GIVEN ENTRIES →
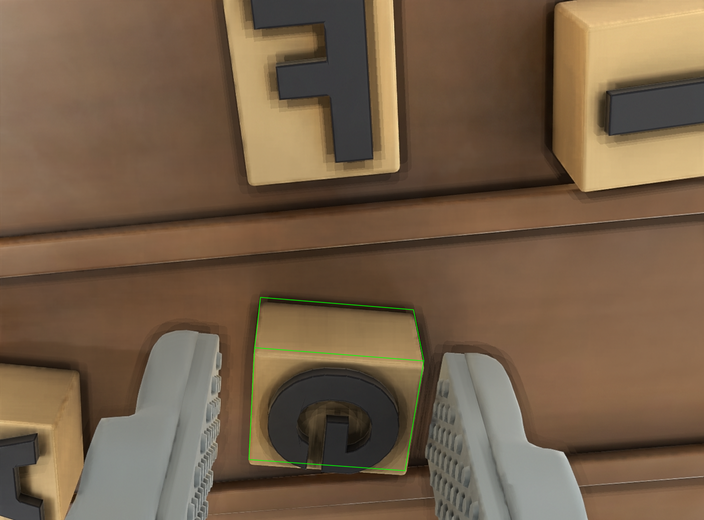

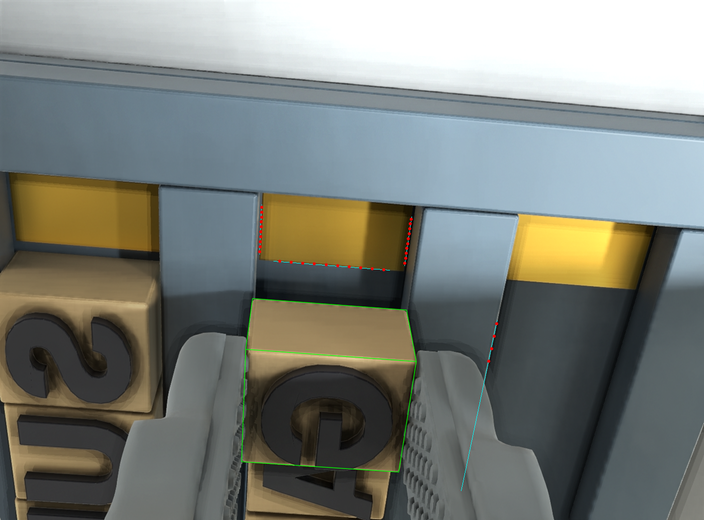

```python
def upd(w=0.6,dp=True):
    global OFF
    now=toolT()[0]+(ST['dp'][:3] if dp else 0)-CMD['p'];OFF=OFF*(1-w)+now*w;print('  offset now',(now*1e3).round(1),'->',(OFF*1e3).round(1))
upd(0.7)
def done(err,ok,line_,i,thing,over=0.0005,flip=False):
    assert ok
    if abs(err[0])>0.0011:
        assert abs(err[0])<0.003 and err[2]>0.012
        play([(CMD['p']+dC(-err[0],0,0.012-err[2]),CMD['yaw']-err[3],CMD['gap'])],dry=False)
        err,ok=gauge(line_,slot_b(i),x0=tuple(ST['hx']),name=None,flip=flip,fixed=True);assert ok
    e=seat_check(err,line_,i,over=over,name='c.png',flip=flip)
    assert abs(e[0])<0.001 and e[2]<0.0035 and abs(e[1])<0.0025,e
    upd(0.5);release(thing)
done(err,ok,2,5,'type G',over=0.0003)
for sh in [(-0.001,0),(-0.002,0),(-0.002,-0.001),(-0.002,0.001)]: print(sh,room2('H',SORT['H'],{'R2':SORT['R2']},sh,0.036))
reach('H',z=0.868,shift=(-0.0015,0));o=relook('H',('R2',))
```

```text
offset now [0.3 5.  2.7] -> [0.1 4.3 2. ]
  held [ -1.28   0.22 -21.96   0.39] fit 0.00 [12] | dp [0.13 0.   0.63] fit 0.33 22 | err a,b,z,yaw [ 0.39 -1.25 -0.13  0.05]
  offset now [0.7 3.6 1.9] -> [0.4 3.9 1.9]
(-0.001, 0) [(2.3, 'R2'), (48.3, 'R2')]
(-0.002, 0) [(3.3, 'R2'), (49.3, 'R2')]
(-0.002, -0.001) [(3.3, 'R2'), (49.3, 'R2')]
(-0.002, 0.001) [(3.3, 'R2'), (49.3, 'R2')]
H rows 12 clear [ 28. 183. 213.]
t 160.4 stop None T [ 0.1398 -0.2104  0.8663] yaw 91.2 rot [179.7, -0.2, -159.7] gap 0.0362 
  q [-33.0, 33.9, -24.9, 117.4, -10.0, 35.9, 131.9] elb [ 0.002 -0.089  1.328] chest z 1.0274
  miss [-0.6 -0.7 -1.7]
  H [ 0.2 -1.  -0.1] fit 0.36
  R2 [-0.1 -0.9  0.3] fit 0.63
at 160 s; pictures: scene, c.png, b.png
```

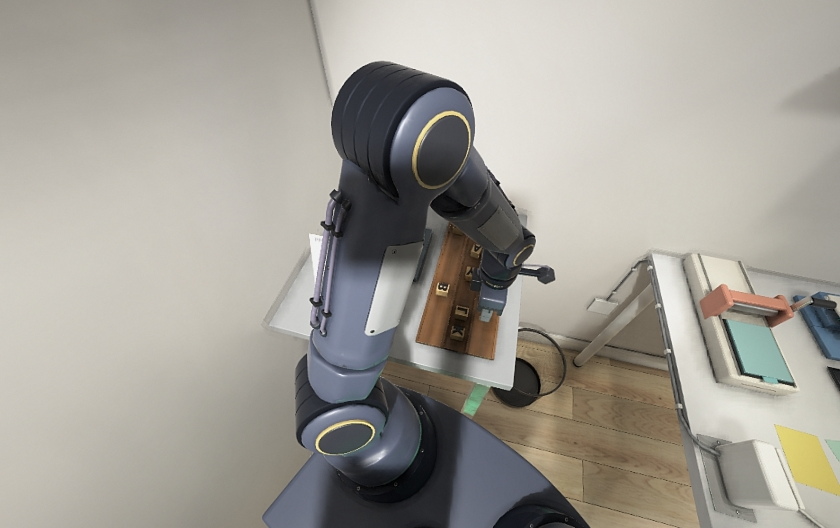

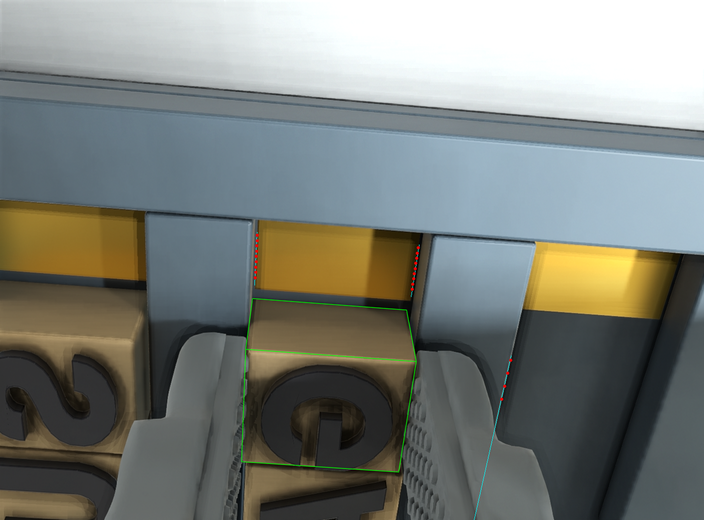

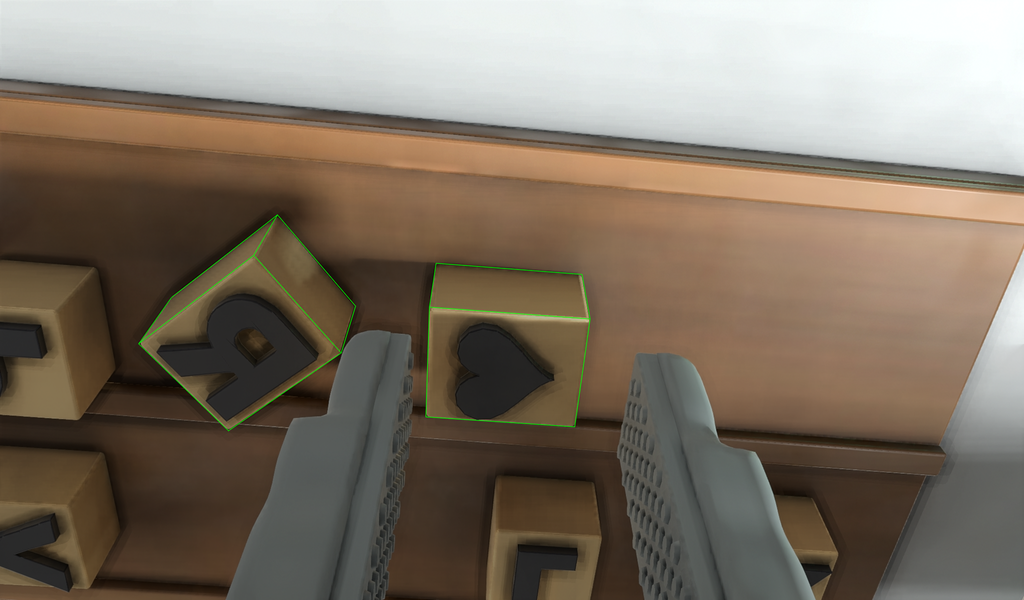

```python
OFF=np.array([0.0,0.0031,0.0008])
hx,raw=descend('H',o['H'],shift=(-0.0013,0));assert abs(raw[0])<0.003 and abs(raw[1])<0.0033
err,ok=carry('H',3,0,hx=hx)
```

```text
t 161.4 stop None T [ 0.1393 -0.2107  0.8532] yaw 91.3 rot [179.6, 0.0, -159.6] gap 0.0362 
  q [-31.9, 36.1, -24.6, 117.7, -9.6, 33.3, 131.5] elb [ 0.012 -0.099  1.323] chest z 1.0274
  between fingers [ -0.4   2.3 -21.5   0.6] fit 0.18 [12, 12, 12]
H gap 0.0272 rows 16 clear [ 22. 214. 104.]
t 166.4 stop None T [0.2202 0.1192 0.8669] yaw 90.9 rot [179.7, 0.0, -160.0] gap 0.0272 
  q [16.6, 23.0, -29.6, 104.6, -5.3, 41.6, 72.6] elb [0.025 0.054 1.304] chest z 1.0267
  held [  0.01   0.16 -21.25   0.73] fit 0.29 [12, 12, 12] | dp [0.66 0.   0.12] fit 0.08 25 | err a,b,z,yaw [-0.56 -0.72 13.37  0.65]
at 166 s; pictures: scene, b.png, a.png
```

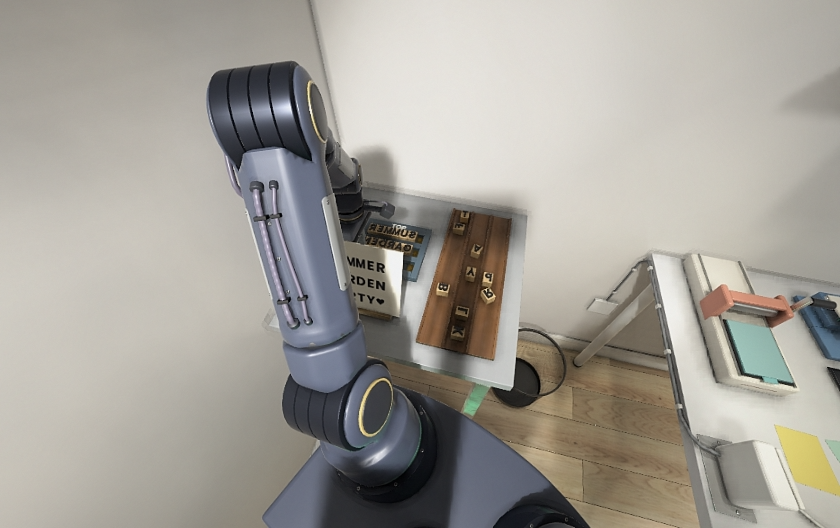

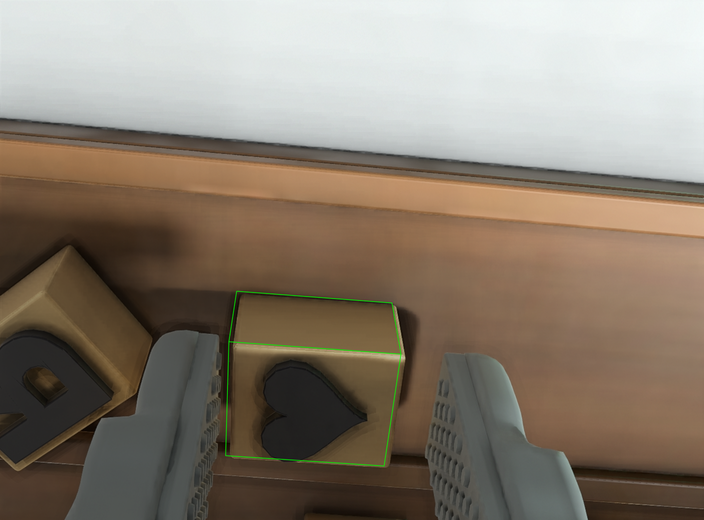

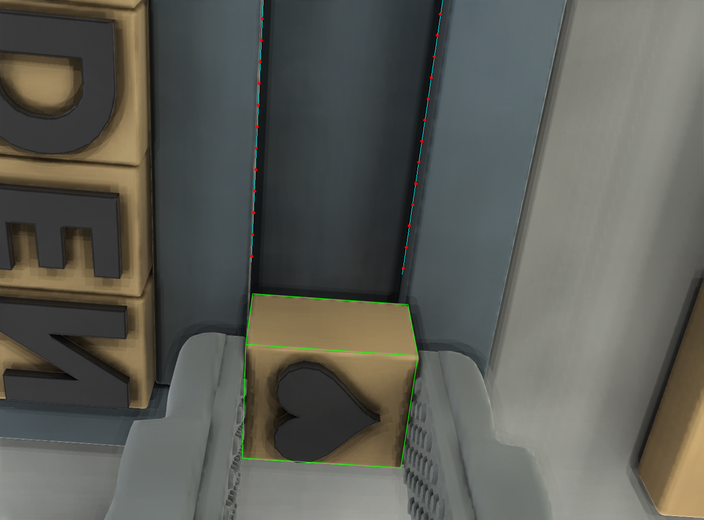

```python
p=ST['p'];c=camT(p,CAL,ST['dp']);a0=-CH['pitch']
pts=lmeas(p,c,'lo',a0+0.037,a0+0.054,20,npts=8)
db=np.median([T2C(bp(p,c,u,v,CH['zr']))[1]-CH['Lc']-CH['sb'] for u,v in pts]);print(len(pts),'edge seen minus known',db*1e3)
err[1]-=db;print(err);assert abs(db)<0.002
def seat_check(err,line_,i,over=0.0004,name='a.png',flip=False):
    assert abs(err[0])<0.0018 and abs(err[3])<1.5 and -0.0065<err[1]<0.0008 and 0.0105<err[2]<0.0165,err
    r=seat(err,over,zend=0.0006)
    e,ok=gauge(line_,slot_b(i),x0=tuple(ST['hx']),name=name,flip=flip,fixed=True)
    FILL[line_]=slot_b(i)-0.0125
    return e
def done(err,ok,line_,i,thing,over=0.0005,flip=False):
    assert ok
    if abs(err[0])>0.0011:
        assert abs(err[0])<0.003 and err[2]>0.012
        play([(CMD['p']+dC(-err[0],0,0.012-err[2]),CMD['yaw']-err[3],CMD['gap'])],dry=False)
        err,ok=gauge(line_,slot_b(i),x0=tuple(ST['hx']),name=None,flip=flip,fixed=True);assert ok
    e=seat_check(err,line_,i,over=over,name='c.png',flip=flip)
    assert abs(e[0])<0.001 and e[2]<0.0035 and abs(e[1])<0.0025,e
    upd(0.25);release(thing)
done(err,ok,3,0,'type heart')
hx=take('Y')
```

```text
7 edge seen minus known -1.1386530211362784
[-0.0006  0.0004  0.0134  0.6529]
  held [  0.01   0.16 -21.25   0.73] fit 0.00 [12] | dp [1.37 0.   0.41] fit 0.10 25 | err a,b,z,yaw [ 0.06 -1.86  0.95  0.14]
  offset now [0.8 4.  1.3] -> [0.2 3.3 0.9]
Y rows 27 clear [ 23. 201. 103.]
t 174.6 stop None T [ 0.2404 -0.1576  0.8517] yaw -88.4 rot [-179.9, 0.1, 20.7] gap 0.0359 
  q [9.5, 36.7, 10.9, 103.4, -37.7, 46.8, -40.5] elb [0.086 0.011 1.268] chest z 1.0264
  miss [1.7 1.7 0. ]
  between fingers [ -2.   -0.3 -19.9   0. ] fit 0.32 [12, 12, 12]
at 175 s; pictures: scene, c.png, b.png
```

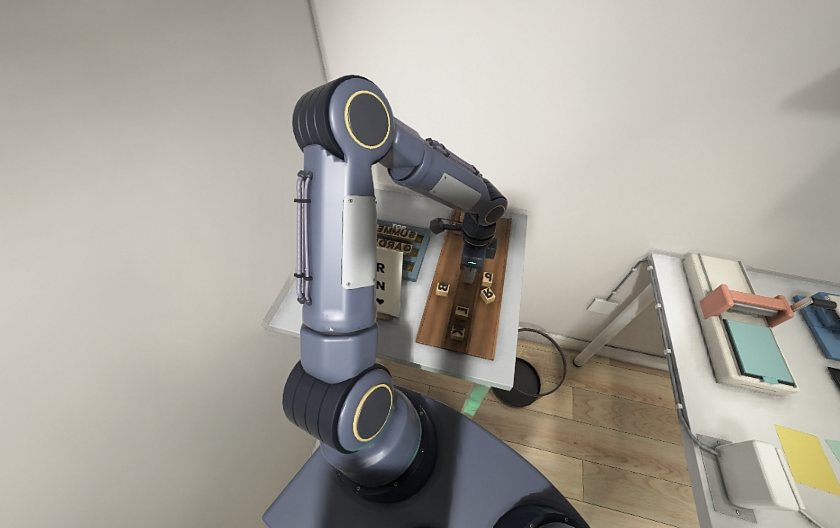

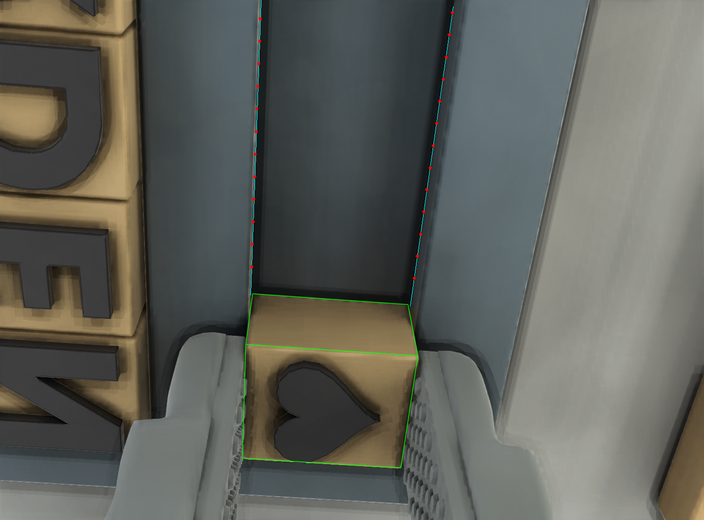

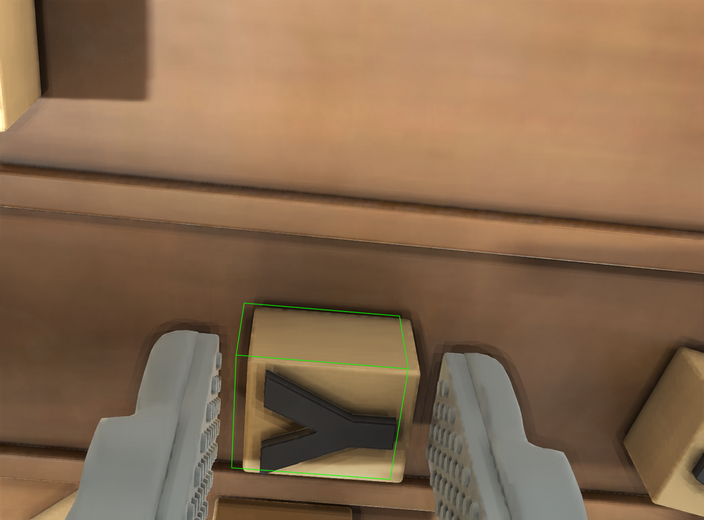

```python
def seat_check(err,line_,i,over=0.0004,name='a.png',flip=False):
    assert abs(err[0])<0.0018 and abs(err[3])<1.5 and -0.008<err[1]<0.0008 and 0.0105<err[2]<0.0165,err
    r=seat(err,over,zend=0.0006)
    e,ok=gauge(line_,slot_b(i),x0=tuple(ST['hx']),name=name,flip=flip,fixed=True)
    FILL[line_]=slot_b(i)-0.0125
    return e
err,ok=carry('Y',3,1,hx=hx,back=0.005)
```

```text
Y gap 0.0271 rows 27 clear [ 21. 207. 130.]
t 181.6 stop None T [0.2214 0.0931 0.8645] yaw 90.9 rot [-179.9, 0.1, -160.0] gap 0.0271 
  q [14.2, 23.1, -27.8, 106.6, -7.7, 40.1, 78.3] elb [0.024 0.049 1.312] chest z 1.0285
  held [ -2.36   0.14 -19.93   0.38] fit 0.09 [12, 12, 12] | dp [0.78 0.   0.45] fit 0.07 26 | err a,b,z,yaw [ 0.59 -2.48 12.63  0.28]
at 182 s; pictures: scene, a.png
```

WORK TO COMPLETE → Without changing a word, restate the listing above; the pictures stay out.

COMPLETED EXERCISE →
```python
def upd(w=0.6,dp=True):
    global OFF
    now=toolT()[0]+(ST['dp'][:3] if dp else 0)-CMD['p'];OFF=OFF*(1-w)+now*w;print('  offset now',(now*1e3).round(1),'->',(OFF*1e3).round(1))
upd(0.7)
def done(err,ok,line_,i,thing,over=0.0005,flip=False):
    assert ok
    if abs(err[0])>0.0011:
        assert abs(err[0])<0.003 and err[2]>0.012
        play([(CMD['p']+dC(-err[0],0,0.012-err[2]),CMD['yaw']-err[3],CMD['gap'])],dry=False)
        err,ok=gauge(line_,slot_b(i),x0=tuple(ST['hx']),name=None,flip=flip,fixed=True);assert ok
    e=seat_check(err,line_,i,over=over,name='c.png',flip=flip)
    assert abs(e[0])<0.001 and e[2]<0.0035 and abs(e[1])<0.0025,e
    upd(0.5);release(thing)
done(err,ok,2,5,'type G',over=0.0003)
for sh in [(-0.001,0),(-0.002,0),(-0.002,-0.001),(-0.002,0.001)]: print(sh,room2('H',SORT['H'],{'R2':SORT['R2']},sh,0.036))
reach('H',z=0.868,shift=(-0.0015,0));o=relook('H',('R2',))
```

```text
offset now [0.3 5.  2.7] -> [0.1 4.3 2. ]
  held [ -1.28   0.22 -21.96   0.39] fit 0.00 [12] | dp [0.13 0.   0.63] fit 0.33 22 | err a,b,z,yaw [ 0.39 -1.25 -0.13  0.05]
  offset now [0.7 3.6 1.9] -> [0.4 3.9 1.9]
(-0.001, 0) [(2.3, 'R2'), (48.3, 'R2')]
(-0.002, 0) [(3.3, 'R2'), (49.3, 'R2')]
(-0.002, -0.001) [(3.3, 'R2'), (49.3, 'R2')]
(-0.002, 0.001) [(3.3, 'R2'), (49.3, 'R2')]
H rows 12 clear [ 28. 183. 213.]
t 160.4 stop None T [ 0.1398 -0.2104  0.8663] yaw 91.2 rot [179.7, -0.2, -159.7] gap 0.0362 
  q [-33.0, 33.9, -24.9, 117.4, -10.0, 35.9, 131.9] elb [ 0.002 -0.089  1.328] chest z 1.0274
  miss [-0.6 -0.7 -1.7]
  H [ 0.2 -1.  -0.1] fit 0.36
  R2 [-0.1 -0.9  0.3] fit 0.63
at 160 s; pictures: scene, c.png, b.png
```




```python
OFF=np.array([0.0,0.0031,0.0008])
hx,raw=descend('H',o['H'],shift=(-0.0013,0));assert abs(raw[0])<0.003 and abs(raw[1])<0.0033
err,ok=carry('H',3,0,hx=hx)
```

```text
t 161.4 stop None T [ 0.1393 -0.2107  0.8532] yaw 91.3 rot [179.6, 0.0, -159.6] gap 0.0362 
  q [-31.9, 36.1, -24.6, 117.7, -9.6, 33.3, 131.5] elb [ 0.012 -0.099  1.323] chest z 1.0274
  between fingers [ -0.4   2.3 -21.5   0.6] fit 0.18 [12, 12, 12]
H gap 0.0272 rows 16 clear [ 22. 214. 104.]
t 166.4 stop None T [0.2202 0.1192 0.8669] yaw 90.9 rot [179.7, 0.0, -160.0] gap 0.0272 
  q [16.6, 23.0, -29.6, 104.6, -5.3, 41.6, 72.6] elb [0.025 0.054 1.304] chest z 1.0267
  held [  0.01   0.16 -21.25   0.73] fit 0.29 [12, 12, 12] | dp [0.66 0.   0.12] fit 0.08 25 | err a,b,z,yaw [-0.56 -0.72 13.37  0.65]
at 166 s; pictures: scene, b.png, a.png
```




```python
p=ST['p'];c=camT(p,CAL,ST['dp']);a0=-CH['pitch']
pts=lmeas(p,c,'lo',a0+0.037,a0+0.054,20,npts=8)
db=np.median([T2C(bp(p,c,u,v,CH['zr']))[1]-CH['Lc']-CH['sb'] for u,v in pts]);print(len(pts),'edge seen minus known',db*1e3)
err[1]-=db;print(err);assert abs(db)<0.002
def seat_check(err,line_,i,over=0.0004,name='a.png',flip=False):
    assert abs(err[0])<0.0018 and abs(err[3])<1.5 and -0.0065<err[1]<0.0008 and 0.0105<err[2]<0.0165,err
    r=seat(err,over,zend=0.0006)
    e,ok=gauge(line_,slot_b(i),x0=tuple(ST['hx']),name=name,flip=flip,fixed=True)
    FILL[line_]=slot_b(i)-0.0125
    return e
def done(err,ok,line_,i,thing,over=0.0005,flip=False):
    assert ok
    if abs(err[0])>0.0011:
        assert abs(err[0])<0.003 and err[2]>0.012
        play([(CMD['p']+dC(-err[0],0,0.012-err[2]),CMD['yaw']-err[3],CMD['gap'])],dry=False)
        err,ok=gauge(line_,slot_b(i),x0=tuple(ST['hx']),name=None,flip=flip,fixed=True);assert ok
    e=seat_check(err,line_,i,over=over,name='c.png',flip=flip)
    assert abs(e[0])<0.001 and e[2]<0.0035 and abs(e[1])<0.0025,e
    upd(0.25);release(thing)
done(err,ok,3,0,'type heart')
hx=take('Y')
```

```text
7 edge seen minus known -1.1386530211362784
[-0.0006  0.0004  0.0134  0.6529]
  held [  0.01   0.16 -21.25   0.73] fit 0.00 [12] | dp [1.37 0.   0.41] fit 0.10 25 | err a,b,z,yaw [ 0.06 -1.86  0.95  0.14]
  offset now [0.8 4.  1.3] -> [0.2 3.3 0.9]
Y rows 27 clear [ 23. 201. 103.]
t 174.6 stop None T [ 0.2404 -0.1576  0.8517] yaw -88.4 rot [-179.9, 0.1, 20.7] gap 0.0359 
  q [9.5, 36.7, 10.9, 103.4, -37.7, 46.8, -40.5] elb [0.086 0.011 1.268] chest z 1.0264
  miss [1.7 1.7 0. ]
  between fingers [ -2.   -0.3 -19.9   0. ] fit 0.32 [12, 12, 12]
at 175 s; pictures: scene, c.png, b.png
```




```python
def seat_check(err,line_,i,over=0.0004,name='a.png',flip=False):
    assert abs(err[0])<0.0018 and abs(err[3])<1.5 and -0.008<err[1]<0.0008 and 0.0105<err[2]<0.0165,err
    r=seat(err,over,zend=0.0006)
    e,ok=gauge(line_,slot_b(i),x0=tuple(ST['hx']),name=name,flip=flip,fixed=True)
    FILL[line_]=slot_b(i)-0.0125
    return e
err,ok=carry('Y',3,1,hx=hx,back=0.005)
```

```text
Y gap 0.0271 rows 27 clear [ 21. 207. 130.]
t 181.6 stop None T [0.2214 0.0931 0.8645] yaw 90.9 rot [-179.9, 0.1, -160.0] gap 0.0271 
  q [14.2, 23.1, -27.8, 106.6, -7.7, 40.1, 78.3] elb [0.024 0.049 1.312] chest z 1.0285
  held [ -2.36   0.14 -19.93   0.38] fit 0.09 [12, 12, 12] | dp [0.78 0.   0.45] fit 0.07 26 | err a,b,z,yaw [ 0.59 -2.48 12.63  0.28]
at 182 s; pictures: scene, a.png
```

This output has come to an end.